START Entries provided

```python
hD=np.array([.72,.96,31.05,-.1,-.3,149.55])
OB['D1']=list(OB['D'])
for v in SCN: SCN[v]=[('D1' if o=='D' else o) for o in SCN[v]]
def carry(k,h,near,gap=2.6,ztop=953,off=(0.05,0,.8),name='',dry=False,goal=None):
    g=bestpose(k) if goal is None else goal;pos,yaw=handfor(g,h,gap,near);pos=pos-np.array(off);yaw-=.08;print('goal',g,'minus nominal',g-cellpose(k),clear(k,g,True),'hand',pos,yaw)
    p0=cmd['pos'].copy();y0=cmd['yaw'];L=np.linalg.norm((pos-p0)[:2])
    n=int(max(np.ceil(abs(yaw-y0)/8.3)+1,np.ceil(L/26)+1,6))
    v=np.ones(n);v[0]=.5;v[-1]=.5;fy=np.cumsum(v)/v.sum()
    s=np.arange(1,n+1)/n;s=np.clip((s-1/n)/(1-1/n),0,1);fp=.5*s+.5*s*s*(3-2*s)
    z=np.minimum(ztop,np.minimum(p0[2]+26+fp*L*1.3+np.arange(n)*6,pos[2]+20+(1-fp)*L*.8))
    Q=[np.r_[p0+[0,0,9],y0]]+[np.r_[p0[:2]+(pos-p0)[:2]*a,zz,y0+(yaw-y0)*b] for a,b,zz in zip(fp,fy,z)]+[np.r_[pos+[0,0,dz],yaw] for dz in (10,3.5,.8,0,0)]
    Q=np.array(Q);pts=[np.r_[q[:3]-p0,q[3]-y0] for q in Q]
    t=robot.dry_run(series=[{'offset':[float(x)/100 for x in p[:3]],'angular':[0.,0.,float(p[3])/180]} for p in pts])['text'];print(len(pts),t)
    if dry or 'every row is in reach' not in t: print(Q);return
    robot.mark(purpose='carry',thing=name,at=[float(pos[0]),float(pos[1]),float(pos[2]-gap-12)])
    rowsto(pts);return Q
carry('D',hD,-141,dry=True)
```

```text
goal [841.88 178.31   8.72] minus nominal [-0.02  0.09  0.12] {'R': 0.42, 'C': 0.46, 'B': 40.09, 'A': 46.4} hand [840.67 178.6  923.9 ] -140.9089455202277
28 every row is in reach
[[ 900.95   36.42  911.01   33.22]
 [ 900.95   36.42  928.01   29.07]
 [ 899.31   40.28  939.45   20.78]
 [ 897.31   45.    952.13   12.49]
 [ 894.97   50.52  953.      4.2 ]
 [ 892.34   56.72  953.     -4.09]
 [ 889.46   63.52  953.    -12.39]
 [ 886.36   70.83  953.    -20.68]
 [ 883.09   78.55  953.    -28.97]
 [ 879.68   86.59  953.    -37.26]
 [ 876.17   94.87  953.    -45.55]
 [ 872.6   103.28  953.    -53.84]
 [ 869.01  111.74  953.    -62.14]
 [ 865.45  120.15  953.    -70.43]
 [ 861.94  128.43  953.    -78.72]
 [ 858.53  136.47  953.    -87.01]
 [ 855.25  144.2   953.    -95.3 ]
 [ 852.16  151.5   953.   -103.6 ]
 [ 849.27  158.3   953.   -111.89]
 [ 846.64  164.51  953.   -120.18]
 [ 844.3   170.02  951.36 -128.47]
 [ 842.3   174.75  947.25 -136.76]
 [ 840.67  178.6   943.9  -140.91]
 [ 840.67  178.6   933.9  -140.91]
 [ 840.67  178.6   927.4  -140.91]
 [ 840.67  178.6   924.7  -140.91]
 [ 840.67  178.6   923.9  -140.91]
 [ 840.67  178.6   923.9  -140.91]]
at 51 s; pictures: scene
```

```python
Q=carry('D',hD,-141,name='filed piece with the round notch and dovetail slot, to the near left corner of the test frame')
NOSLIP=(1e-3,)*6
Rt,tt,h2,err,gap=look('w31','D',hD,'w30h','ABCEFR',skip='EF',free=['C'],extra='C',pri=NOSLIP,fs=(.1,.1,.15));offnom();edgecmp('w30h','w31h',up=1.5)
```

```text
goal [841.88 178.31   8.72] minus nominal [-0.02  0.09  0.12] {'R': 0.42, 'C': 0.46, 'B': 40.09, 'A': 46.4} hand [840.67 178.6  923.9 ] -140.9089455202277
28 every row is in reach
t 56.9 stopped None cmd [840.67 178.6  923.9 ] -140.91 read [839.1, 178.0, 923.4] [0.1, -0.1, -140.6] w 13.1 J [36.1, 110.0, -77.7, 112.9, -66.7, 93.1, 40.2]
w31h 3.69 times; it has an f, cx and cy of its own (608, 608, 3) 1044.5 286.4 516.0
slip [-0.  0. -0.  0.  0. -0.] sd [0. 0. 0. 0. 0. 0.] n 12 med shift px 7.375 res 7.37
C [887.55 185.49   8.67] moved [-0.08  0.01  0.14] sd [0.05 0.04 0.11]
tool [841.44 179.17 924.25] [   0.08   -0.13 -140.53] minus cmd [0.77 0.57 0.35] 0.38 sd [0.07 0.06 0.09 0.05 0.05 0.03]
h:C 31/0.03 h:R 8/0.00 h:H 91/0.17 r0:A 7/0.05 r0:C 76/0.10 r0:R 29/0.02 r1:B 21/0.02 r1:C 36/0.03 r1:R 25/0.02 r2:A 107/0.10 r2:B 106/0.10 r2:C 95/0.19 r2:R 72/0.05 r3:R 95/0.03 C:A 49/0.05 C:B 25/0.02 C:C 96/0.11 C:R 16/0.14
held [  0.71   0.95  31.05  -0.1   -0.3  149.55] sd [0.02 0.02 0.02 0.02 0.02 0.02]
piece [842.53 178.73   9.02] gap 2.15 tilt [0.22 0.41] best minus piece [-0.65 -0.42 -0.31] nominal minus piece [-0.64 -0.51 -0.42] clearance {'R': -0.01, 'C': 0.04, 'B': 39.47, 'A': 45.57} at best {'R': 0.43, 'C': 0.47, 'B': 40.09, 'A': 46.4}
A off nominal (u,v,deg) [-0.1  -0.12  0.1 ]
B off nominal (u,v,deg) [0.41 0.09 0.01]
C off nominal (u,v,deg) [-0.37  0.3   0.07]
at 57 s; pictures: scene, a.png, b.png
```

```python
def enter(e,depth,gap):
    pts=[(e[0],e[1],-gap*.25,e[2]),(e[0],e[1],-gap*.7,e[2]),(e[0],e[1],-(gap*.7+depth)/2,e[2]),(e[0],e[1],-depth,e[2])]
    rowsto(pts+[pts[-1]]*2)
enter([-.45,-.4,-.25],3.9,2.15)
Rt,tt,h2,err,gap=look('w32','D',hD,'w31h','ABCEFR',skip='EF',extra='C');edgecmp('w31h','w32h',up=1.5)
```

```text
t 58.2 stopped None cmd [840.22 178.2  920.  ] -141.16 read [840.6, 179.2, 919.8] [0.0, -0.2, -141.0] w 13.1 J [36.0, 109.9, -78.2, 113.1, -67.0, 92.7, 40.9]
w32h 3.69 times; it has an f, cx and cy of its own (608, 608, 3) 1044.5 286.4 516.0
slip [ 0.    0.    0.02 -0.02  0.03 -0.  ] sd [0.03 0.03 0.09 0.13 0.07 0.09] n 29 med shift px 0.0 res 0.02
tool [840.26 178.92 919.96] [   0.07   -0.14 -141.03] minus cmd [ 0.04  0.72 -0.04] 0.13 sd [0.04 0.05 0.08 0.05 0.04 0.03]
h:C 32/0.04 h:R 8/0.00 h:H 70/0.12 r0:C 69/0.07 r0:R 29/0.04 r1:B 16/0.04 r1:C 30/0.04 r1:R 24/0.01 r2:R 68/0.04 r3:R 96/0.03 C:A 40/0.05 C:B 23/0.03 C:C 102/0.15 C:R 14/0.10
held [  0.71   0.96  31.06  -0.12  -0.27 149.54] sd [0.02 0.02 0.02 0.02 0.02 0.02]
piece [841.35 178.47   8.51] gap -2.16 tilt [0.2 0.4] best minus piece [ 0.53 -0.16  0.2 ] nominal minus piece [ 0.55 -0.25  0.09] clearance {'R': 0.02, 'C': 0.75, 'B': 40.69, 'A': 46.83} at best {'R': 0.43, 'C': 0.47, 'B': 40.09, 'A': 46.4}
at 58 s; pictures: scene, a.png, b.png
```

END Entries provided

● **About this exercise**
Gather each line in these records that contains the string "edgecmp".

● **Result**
Rt,tt,h2,err,gap=look('w31','D',hD,'w30h','ABCEFR',skip='EF',free=['C'],extra='C',pri=NOSLIP,fs=(.1,.1,.15));offnom();edgecmp('w30h','w31h',up=1.5)
Rt,tt,h2,err,gap=look('w32','D',hD,'w31h','ABCEFR',skip='EF',extra='C');edgecmp('w31h','w32h',up=1.5)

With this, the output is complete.